Wimbledon : Muchova-Noskova, la finale 100% tchèque que personne n’avait cochée

Rédigé le 10/07/2026
Stéphane Roy

Samedi, sur le Central de l'All England Club, une Tchèque soulèvera le Rosewater Dish. Reste à savoir laquelle. Karolina Muchova, 29 ans, l'artiste au toucher de velours cabossée par les blessures. Ou Linda Noskova, 21 ans, quasi injouable sur gazon depuis deux saisons. Un premier Grand Chelem pour l'une comme pour l'autre.

Il fallait oser la parier, celle-là. Aucune tête de série du top 5 en finale, deux joueuses issues du même pays, et un trophée qui restera à Prague quoi qu'il arrive. Après Marketa Vondrousova (2023) et Barbora Krejcikova (2024), la République tchèque s'apprête à décrocher son troisième sacre en quatre ans à Wimbledon. « C'est presque devenu une tradition », a souri Noskova, à peine sortie de sa demi-finale.

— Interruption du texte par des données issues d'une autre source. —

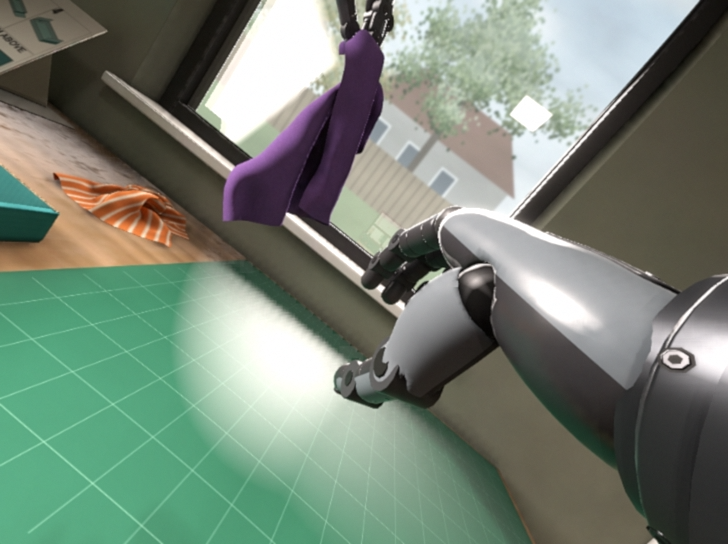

Muchova, le talent et les cicatrices

Neuvième mondiale, Muchova coche à peu près toutes les cases du tennis de gazon : volées plongeantes, coups joués dos au filet, amorties suivies de lobs. Une palette rare, saluée jusque dans les vestiaires. Sabine Lisicki, finaliste ici en 2013, estime que son toucher de balle est taillé pour la surface. Caroline Wozniacki, elle, dit simplement adorer la regarder jouer.

Sa saison ? La meilleure de sa carrière, sans discussion. Un premier WTA 1000 à Doha en février, un premier titre sur herbe à Bad Homburg juste avant Londres. Et déjà une finale majeure au compteur — Roland-Garros 2023, perdue en trois sets face à une Iga Swiatek alors intouchable sur l'ocre parisien.

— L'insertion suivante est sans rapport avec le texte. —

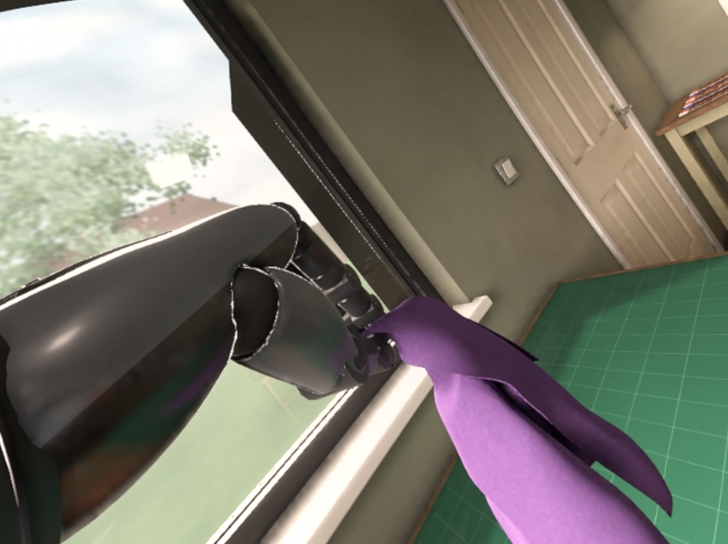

Sauf que le corps a longtemps freiné la native d'Olomouc. Opérée du poignet droit, absente du circuit de septembre 2023 à juin 2024. Puis contrainte, une bonne partie de la saison 2025, de jouer son revers à une main à cause d'une douleur au poignet gauche. Jeudi encore, contre Coco Gauff, on l'a vue grimacer et se masser l'abdomen dans le super-tie-break. Fausse alerte, à l'en croire : un simple point de côté, le souffle coupé, rien de plus. L'Américaine, beau joueur, a jugé que son talent méritait mieux que trois titres WTA.

Noskova, la reine discrète du gazon

En face, une gamine de 21 ans qui gagne sans faire de bruit. Douzième mondiale, premier titre sur herbe à Berlin en juin, quatre têtes de série sorties dans ce tableau — dont Madison Keys, lauréate de l'Open d'Australie 2025. Et une statistique qui dit tout : sur les deux dernières saisons, personne n'a remporté plus de matches qu'elle sur gazon (19) sur le circuit WTA.

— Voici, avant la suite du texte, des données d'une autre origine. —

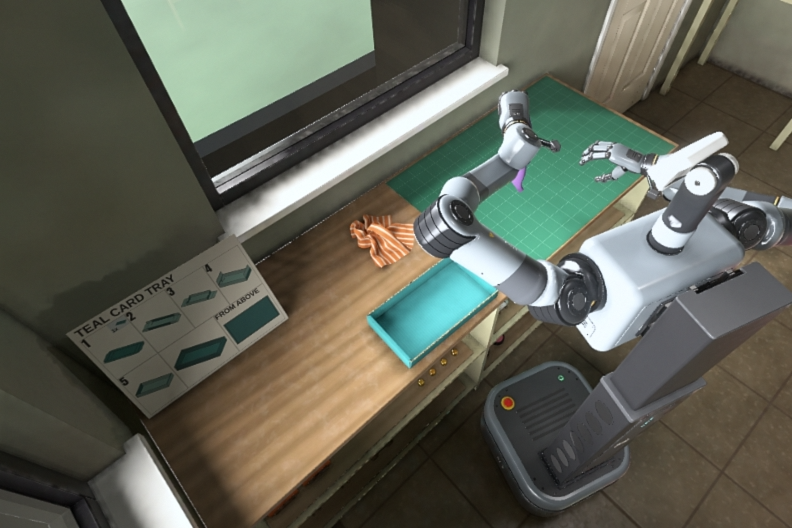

Elle-même semblait presque étonnée après avoir écarté la coriace Ukrainienne Marta Kostyuk. « On ne peut jamais planifier le succès », a-t-elle lâché, se disant « fatiguée mentalement » au terme d'un printemps sur terre battue qu'elle qualifie de désastreux — élimination d'entrée à Roland-Garros par Maria Sakkari, actuelle 43e mondiale.

Le dur lui réussit aussi (quarts à Melbourne en 2024, finale du WTA 1000 de Pékin en 2025). Mais face à Muchova, la droitière née près de la frontière slovaque n'a encore rien gagné : un seul duel, un seul revers, au troisième tour du dernier US Open.

Elles se connaissent, pourtant. Le double olympique disputé ensemble à Paris en 2024, terminé au pied du podium, les avait rapprochées malgré les huit années d'écart. Jeudi, elles ont même partagé un entraînement sur le Central — une pelouse que ni l'une ni l'autre n'avait jamais foulée avant cette semaine.

Samedi, il n'y aura plus de partage.